Sabotage: French origin; to throw a wooden shoe (sabot) into the gears of a machine, thus halting its ability to function.
POTUS warns that the Affordable Care Act is doomed to fail. That can indeed happen if:
1/ By executive order he stops federal reimbursement subsidies to insurers who help Americans buy insurance policies.
2/ He refuses to enforce the ACA mandate that everyone take out a policy, even with government assistance.
3/ He bans advertising that encourages enrollment, thus slowing the process.
These three steps alone will increase the likelihood that fewer people sign up; that fewer young and healthy people will buy policies, in the belief that since they're not sick they don't need health insurance; and as fewer people enroll, premiums will rise.
The president said he wants to repeal the individual mandate, as well as an employer mandate, which would ensure that everyone have health insurance, thereby spreading the risk to include everyone.
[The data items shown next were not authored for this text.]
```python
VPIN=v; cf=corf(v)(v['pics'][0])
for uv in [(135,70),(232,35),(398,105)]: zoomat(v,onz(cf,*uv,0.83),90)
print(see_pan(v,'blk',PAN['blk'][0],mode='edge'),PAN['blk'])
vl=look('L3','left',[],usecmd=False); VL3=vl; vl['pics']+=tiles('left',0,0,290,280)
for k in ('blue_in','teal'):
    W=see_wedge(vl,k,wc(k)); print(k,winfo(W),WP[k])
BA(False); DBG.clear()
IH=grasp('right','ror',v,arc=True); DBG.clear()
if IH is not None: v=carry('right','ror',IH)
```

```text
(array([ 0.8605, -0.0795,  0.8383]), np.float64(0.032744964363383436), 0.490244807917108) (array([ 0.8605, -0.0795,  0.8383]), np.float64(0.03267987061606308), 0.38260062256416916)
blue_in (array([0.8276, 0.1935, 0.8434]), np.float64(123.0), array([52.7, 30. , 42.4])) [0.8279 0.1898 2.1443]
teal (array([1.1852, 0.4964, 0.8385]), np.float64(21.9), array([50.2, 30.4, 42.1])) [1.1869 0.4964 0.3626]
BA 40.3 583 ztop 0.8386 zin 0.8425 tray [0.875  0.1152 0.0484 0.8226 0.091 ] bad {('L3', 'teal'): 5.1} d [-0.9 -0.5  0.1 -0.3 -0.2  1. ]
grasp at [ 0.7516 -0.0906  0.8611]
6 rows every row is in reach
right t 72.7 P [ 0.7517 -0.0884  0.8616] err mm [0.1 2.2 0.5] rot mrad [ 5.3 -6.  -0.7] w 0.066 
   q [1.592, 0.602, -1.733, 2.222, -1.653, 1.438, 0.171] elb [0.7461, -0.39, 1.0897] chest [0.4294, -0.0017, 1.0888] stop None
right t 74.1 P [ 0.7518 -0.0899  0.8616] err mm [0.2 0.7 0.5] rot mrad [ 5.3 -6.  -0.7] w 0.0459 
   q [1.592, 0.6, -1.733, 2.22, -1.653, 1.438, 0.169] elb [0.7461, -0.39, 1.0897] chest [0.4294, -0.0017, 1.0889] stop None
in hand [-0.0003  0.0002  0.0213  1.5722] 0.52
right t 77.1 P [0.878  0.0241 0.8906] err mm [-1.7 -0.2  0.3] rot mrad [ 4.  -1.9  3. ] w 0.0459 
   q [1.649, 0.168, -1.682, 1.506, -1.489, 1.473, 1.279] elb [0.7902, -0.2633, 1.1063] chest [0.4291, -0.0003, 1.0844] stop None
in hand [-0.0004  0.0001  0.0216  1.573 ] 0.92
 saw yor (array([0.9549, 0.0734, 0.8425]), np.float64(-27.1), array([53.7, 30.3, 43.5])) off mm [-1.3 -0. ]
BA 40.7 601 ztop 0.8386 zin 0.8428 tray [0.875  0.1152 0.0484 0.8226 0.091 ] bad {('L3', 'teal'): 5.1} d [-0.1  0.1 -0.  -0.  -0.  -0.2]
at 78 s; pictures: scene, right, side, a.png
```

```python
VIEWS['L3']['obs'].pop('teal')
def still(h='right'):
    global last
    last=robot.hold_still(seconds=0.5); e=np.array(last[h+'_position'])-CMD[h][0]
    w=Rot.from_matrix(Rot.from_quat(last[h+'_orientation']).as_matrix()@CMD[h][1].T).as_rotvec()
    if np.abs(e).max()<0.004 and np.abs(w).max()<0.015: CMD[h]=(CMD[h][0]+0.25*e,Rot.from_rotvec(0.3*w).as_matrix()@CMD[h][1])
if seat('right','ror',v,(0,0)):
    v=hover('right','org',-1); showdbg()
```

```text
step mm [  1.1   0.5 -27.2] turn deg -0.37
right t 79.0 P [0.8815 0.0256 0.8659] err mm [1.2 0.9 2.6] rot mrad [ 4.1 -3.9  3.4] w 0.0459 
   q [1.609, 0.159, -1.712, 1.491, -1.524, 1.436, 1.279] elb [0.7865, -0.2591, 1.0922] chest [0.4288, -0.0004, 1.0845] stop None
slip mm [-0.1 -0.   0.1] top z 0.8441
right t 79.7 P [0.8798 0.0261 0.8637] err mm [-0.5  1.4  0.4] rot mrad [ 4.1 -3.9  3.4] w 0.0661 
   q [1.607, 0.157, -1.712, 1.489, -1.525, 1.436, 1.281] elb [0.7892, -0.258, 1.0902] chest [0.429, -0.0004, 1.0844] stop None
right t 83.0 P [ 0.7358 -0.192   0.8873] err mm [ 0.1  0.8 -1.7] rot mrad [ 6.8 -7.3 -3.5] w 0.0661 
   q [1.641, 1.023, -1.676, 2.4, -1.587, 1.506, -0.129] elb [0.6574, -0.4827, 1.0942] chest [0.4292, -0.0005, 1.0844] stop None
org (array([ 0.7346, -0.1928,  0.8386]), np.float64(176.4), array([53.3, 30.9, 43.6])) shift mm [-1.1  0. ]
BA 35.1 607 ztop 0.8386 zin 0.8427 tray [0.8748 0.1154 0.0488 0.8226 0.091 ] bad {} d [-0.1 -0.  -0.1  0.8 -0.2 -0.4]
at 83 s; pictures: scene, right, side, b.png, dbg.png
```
This is a basic in the insurance industry, the bigger the risk pool, the lower the cost to an individual.
Thus it happens that premiums will soar and the program will collapse -- a self-fulfilling prophecy.
Nonetheless, the president insists "premiums will go down 60 percent." But "nobody talks about that," he adds. That's because it's not true.
Moreover, without some government control over their ability to boost premiums, the ACA will indeed collapse. The only way it can survive is with government support -- without it, the program will die, as will many Americans who no longer have health care because of sabotage from the White House.
The president claimed again that a single payer system "will bankrupt the country."
Really? It seems to work well in many other countries, including Canada and Great Britain.
"States can do a better job," he pronounced.
If that's true, how come they haven't already done so?
Even as the Republican Party campaigned against the ACA for seven years, now that the party controls all three branches of the government, they are unable to launch a viable plan, despite having all that time to draw up a plan.
The one they have come up with -- in three variations, and counting -- is opposed by every major health care professional organization and consumer advocate group, and the government's own nonpartisan analysis group, the Congressional Budget Office, said some 30 million Americans will lose what little health insurance they now have through the existing program.
One wonders what the GOP's real agenda is.